有N个箱子放有礼物，M个人依次取。如果取到的箱子有礼物，则拿走礼物。无论有没有拿到礼物，都将箱子原状放回。（所以就有可能后面的人拿到前面的人拿过的箱子，然后就没得到奖品）。问，最后能拿走的礼物数量的期望。

两种思路，给跪了，，，还是没有想出来。。。。

m个人是独立的。
对于每个礼物不被人选中的概率为((n-1)/n)^m
那么不被选中的礼物数的期望就是 n*((n-1)/n)^m
所以答案就是  n-n*((n-1)/n)^m;

   这个地方自己老想着求1/n，结果没转过来。。。orz

概率dp

那么这道题目就是：设dp[i] 表示i个人拿过以后，主办方送出礼物的期望数量。

那么，对于第i个人，可能拿到，也可能没拿到礼物，转移方程就是：

dp[i] = (N-dp[i-1])/N  *  (dp[i-1] + 1)  +      (dp[i-1])/N   *   dp[i-1];

               拿到的概率   拿到的话就要多送一个  没拿到的概率  没拿到那还是一样

Description

ICPC (International Cardboard Producing Company) is in the business of producing cardboard boxes.
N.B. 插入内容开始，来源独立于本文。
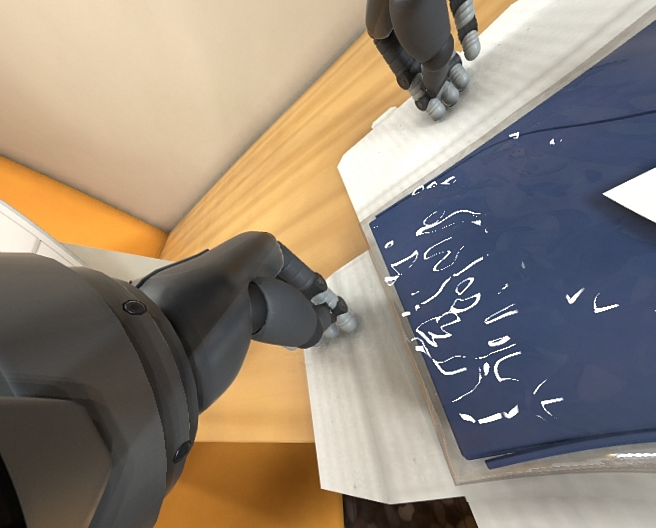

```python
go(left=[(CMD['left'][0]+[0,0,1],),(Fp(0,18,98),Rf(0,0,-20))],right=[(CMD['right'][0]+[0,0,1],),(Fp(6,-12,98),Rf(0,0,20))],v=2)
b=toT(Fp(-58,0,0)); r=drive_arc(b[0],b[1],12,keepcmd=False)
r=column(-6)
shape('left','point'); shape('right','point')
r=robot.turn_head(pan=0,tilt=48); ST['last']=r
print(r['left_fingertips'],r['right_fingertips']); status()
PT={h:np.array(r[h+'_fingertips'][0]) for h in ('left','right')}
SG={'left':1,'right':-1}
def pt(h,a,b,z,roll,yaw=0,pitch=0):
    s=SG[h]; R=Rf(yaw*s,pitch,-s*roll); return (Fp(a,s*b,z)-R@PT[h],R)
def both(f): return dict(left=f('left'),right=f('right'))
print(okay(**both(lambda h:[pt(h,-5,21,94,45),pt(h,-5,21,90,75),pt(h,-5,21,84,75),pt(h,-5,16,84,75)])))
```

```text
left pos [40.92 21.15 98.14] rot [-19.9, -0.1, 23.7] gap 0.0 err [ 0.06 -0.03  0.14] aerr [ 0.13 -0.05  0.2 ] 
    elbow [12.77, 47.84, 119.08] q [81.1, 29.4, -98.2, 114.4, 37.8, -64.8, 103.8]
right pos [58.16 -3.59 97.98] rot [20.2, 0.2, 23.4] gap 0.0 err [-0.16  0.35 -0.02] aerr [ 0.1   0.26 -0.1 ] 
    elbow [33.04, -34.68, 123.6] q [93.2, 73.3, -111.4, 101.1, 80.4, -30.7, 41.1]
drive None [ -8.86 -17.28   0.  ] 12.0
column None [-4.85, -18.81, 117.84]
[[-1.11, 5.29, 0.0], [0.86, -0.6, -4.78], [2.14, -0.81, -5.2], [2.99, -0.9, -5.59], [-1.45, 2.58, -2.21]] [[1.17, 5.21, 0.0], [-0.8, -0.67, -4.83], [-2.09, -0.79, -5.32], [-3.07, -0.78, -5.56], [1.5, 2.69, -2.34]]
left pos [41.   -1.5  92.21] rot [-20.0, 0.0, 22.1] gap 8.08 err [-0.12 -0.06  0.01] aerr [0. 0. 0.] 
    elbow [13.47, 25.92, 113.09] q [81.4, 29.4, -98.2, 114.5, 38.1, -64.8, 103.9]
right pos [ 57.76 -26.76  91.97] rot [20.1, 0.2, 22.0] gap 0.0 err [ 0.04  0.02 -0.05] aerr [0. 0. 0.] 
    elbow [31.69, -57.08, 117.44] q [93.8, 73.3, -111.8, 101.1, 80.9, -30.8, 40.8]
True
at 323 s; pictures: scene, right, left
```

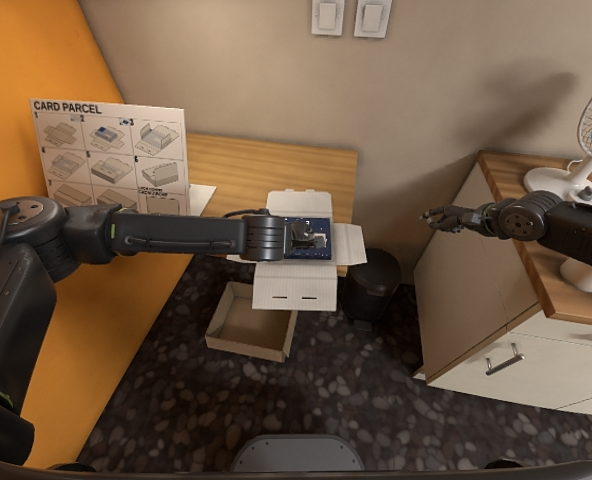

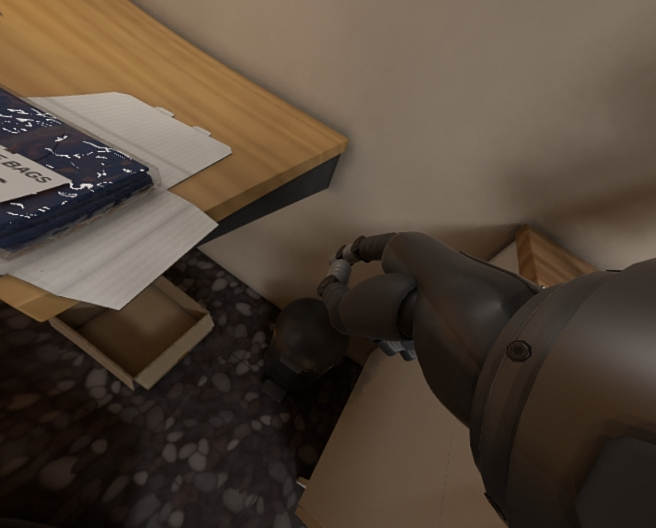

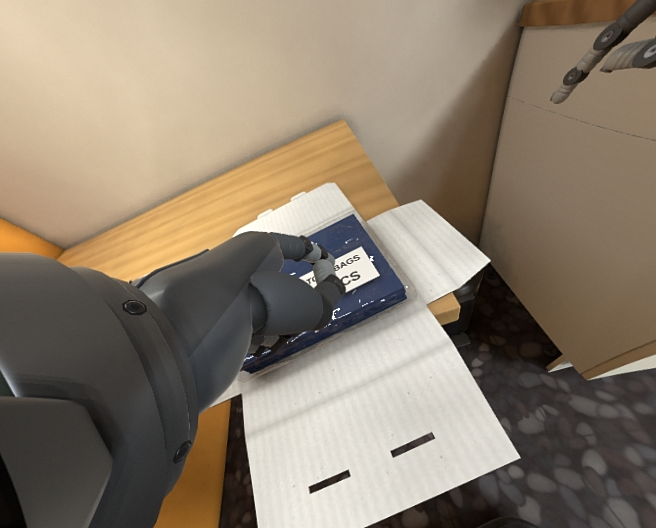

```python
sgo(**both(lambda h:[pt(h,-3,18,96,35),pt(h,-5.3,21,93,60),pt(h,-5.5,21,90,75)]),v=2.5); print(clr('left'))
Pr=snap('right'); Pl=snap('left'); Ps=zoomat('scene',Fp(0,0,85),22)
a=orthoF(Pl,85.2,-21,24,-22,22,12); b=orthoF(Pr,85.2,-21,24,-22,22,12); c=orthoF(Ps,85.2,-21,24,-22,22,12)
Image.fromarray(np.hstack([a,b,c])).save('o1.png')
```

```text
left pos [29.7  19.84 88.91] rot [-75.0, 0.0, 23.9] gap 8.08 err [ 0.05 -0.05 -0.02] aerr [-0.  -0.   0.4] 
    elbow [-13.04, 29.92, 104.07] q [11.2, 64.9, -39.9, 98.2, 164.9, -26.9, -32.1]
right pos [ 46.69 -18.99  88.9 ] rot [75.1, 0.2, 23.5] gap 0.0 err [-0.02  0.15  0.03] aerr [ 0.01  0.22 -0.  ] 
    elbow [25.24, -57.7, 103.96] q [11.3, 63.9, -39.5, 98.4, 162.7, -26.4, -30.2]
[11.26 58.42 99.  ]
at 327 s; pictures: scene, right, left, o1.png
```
Recently the company organized a contest for kids for the best design of a cardboard box and selected M winners. There are N prizes for the winners, each one carefully packed in a cardboard box (made by the ICPC, of course). The awarding process will be as follows:

• All the boxes with prizes will be stored in a separate room.
• The winners will enter the room, one at a time.
• Each winner selects one of the boxes.
• The selected box is opened by a representative of the organizing committee.
• If the box contains a prize, the winner takes it.
• If the box is empty (because the same box has already been selected by one or more previous winners), the winner will instead get a certificate printed on a sheet of excellent cardboard (made by ICPC, of course).
• Whether there is a prize or not, the box is re-sealed and returned to the room.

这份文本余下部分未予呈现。